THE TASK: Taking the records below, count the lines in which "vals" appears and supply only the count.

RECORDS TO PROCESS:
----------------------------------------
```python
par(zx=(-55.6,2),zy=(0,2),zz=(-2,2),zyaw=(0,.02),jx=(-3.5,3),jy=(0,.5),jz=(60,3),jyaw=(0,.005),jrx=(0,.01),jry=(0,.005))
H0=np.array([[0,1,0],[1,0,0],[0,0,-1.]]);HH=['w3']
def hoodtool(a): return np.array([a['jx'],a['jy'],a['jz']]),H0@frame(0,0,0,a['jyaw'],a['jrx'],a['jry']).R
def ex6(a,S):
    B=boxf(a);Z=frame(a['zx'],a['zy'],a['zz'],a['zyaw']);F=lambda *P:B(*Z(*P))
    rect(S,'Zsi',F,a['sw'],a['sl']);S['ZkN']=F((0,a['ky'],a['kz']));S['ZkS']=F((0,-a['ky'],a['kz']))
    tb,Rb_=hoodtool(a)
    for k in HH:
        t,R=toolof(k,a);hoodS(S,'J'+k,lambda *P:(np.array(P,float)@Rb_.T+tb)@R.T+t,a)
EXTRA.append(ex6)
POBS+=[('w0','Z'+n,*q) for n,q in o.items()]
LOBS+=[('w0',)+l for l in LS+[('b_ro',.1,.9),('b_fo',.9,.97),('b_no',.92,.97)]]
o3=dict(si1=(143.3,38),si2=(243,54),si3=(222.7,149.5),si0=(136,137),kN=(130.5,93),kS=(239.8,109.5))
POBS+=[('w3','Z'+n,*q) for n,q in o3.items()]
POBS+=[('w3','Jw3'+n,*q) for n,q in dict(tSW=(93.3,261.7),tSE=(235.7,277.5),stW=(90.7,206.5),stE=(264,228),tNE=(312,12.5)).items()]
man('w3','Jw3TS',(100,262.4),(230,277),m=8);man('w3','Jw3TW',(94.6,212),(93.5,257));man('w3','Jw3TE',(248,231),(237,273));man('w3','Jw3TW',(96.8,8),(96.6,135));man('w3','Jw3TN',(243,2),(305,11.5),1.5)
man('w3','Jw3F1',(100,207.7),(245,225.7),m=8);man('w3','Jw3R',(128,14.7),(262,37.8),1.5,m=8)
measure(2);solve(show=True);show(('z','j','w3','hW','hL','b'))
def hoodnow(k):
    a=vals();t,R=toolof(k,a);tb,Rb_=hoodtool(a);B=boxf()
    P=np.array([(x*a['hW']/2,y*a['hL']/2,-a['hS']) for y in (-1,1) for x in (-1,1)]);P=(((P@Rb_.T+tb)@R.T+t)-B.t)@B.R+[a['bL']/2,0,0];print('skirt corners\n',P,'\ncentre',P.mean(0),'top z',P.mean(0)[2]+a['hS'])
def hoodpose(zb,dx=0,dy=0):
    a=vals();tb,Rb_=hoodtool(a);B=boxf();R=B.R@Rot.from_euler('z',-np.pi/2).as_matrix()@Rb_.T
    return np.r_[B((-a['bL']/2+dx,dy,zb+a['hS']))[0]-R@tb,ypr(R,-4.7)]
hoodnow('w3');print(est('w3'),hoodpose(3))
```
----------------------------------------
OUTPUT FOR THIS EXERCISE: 2